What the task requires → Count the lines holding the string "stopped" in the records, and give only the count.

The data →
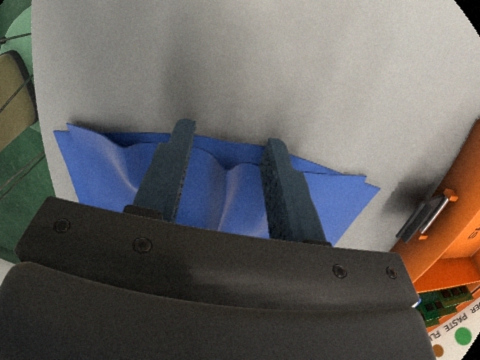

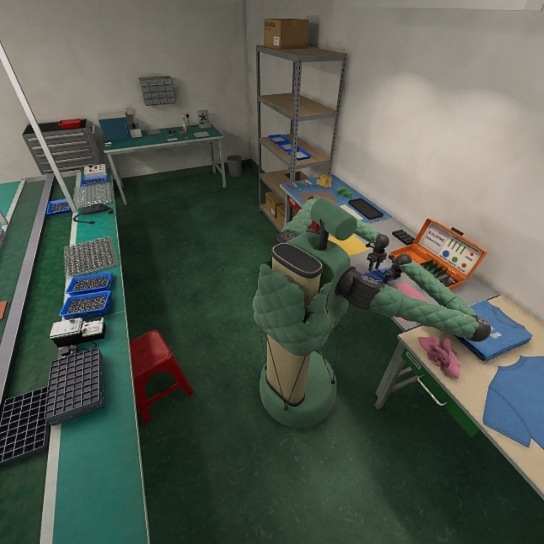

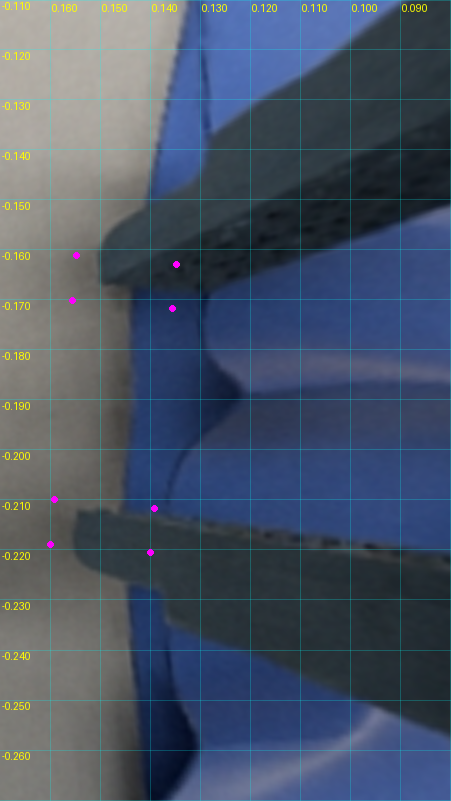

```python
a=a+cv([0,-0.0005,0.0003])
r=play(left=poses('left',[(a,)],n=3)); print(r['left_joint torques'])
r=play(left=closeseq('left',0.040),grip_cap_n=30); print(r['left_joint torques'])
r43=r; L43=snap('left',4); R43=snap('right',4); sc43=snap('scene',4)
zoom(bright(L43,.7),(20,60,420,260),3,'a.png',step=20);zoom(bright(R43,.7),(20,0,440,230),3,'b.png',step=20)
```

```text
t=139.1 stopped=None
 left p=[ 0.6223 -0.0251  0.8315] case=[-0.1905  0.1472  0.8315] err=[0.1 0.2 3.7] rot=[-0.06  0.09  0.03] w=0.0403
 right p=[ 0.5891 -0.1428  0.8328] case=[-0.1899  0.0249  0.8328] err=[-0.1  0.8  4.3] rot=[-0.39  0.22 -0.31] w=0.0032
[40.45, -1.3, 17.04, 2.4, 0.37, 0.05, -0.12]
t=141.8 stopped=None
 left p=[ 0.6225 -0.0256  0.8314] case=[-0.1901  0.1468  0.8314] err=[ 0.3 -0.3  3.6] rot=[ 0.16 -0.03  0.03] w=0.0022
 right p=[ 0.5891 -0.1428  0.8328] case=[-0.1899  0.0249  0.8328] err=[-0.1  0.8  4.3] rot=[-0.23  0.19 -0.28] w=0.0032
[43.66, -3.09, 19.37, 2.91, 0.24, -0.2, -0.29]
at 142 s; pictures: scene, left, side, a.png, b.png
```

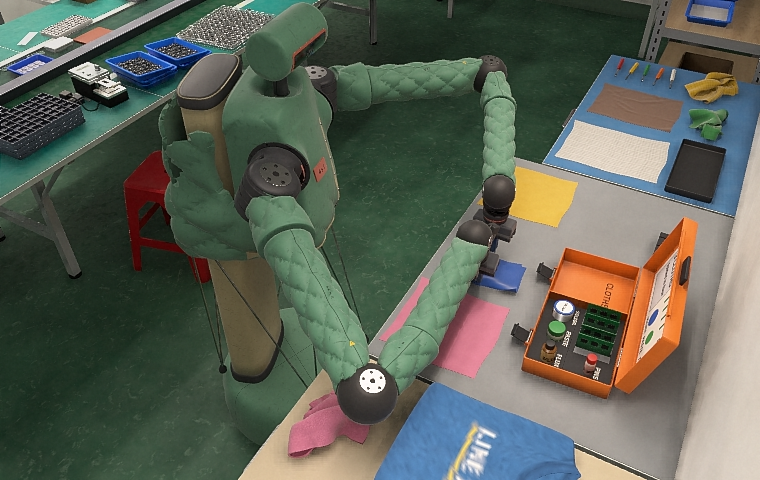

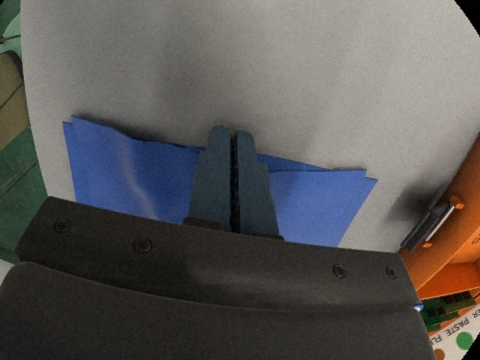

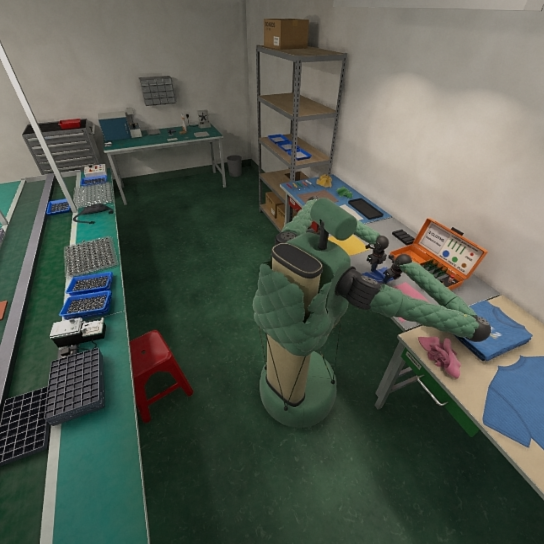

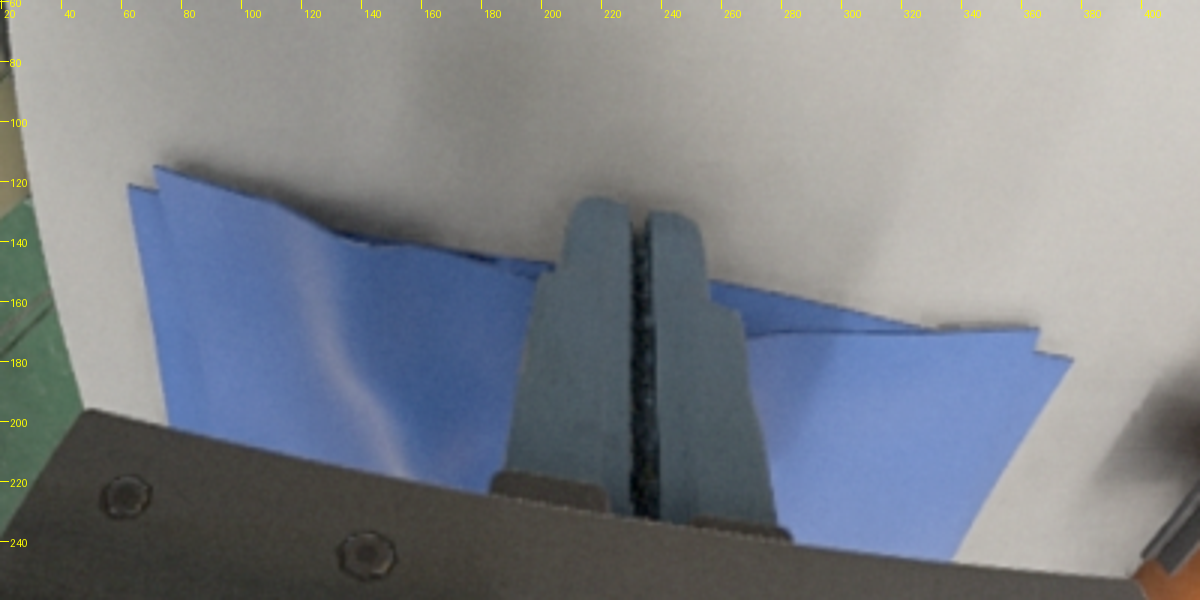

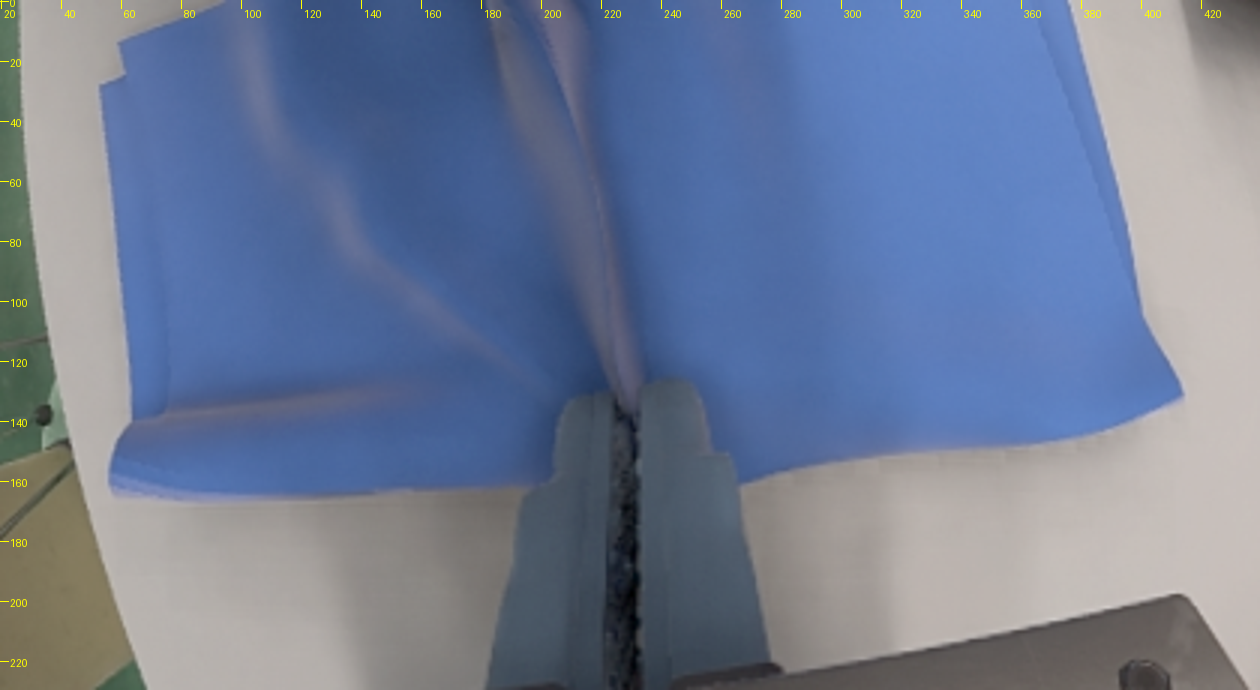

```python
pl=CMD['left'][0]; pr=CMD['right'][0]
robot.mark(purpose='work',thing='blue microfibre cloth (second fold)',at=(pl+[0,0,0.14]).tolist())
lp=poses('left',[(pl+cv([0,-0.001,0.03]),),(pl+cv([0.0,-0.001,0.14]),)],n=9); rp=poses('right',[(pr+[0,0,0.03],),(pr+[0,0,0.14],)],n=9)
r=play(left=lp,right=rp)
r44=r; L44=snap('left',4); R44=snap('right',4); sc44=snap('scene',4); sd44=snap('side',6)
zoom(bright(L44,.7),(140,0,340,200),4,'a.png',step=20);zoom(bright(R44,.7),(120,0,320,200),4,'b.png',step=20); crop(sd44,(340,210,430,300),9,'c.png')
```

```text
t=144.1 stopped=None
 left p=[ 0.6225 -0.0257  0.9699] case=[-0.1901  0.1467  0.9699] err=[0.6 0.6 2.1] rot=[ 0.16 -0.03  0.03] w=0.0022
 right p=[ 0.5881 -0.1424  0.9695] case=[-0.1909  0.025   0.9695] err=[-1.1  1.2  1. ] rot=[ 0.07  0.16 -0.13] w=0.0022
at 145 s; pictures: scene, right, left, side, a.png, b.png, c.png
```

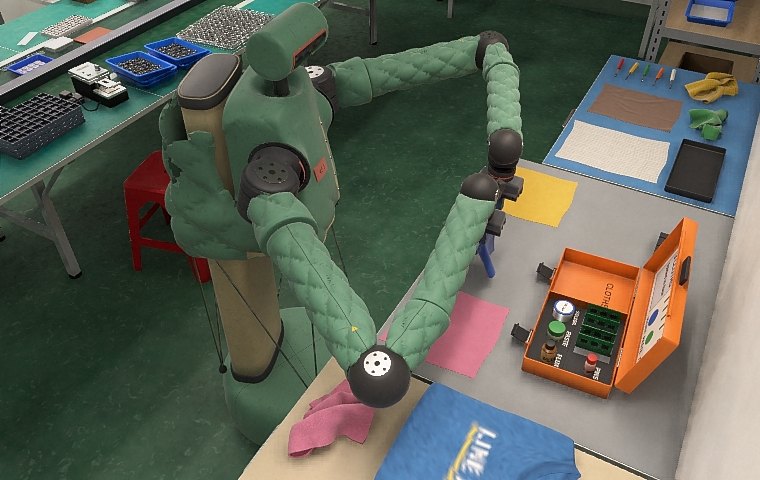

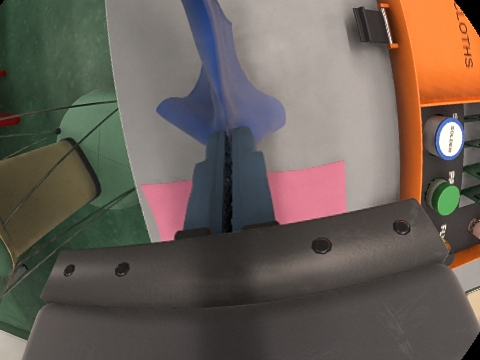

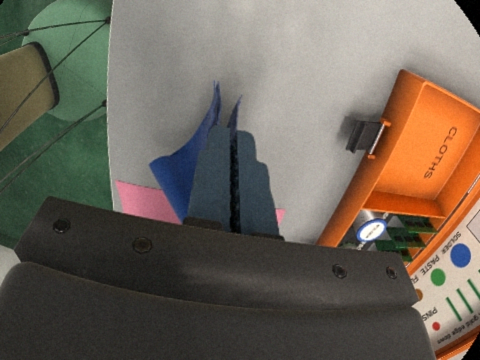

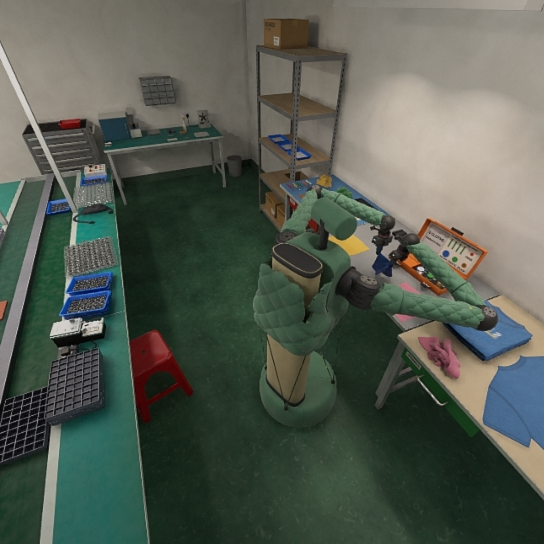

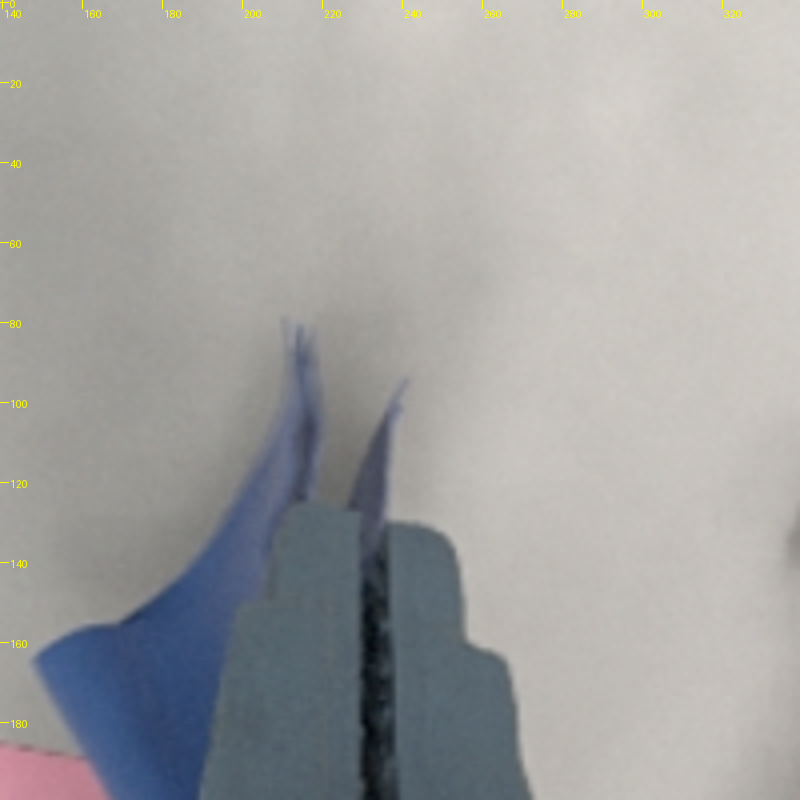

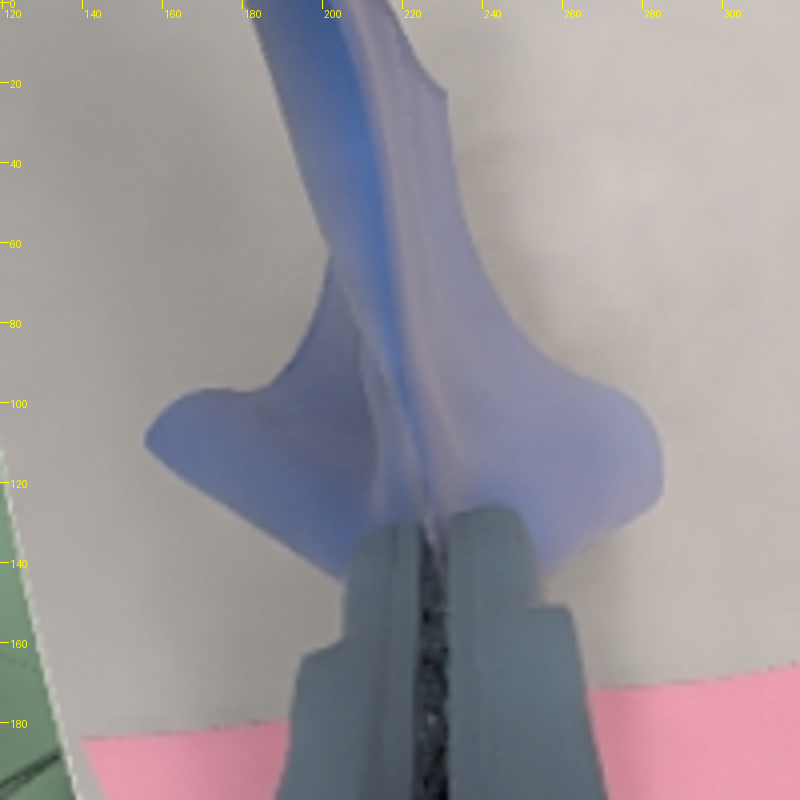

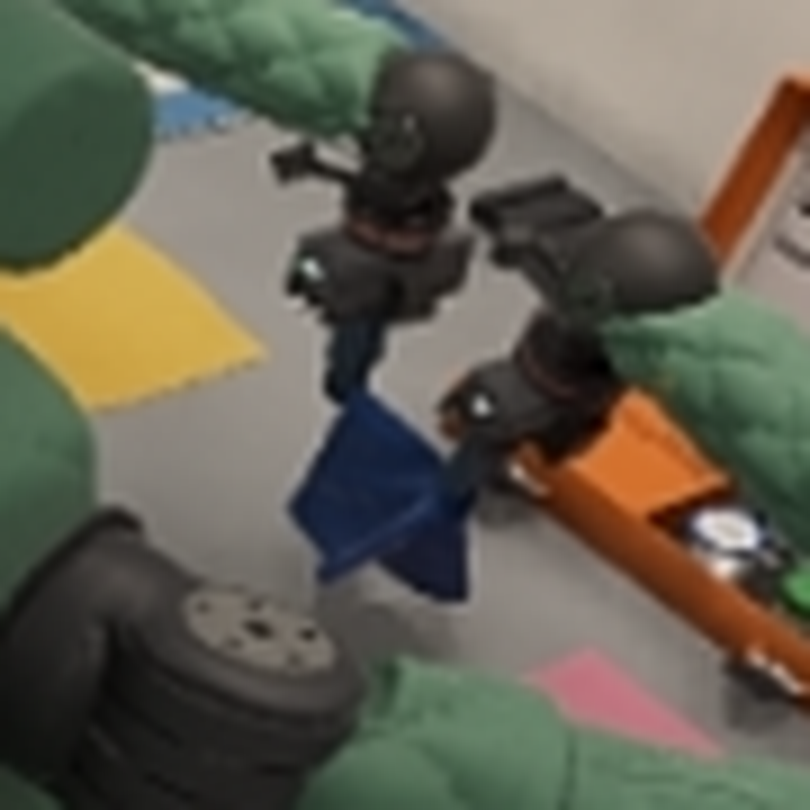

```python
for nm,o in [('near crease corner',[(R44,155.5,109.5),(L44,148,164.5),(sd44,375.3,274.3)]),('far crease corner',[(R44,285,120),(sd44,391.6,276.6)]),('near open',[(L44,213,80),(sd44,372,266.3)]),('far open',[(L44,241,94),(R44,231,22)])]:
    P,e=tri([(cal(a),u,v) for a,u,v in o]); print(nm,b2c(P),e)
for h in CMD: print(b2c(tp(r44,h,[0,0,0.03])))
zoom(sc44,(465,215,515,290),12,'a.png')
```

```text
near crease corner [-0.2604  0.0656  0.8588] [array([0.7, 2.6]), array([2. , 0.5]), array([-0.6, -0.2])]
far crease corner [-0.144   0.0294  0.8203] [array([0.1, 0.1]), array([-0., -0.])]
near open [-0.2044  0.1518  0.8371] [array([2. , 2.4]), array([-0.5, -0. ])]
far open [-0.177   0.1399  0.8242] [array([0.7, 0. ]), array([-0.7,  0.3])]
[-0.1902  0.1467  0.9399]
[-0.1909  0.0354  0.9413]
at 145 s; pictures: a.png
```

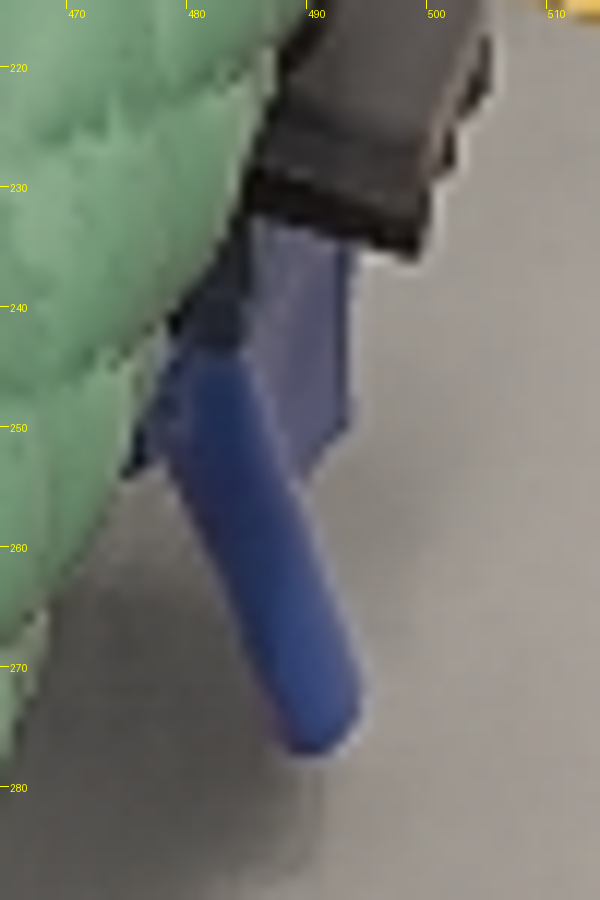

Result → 3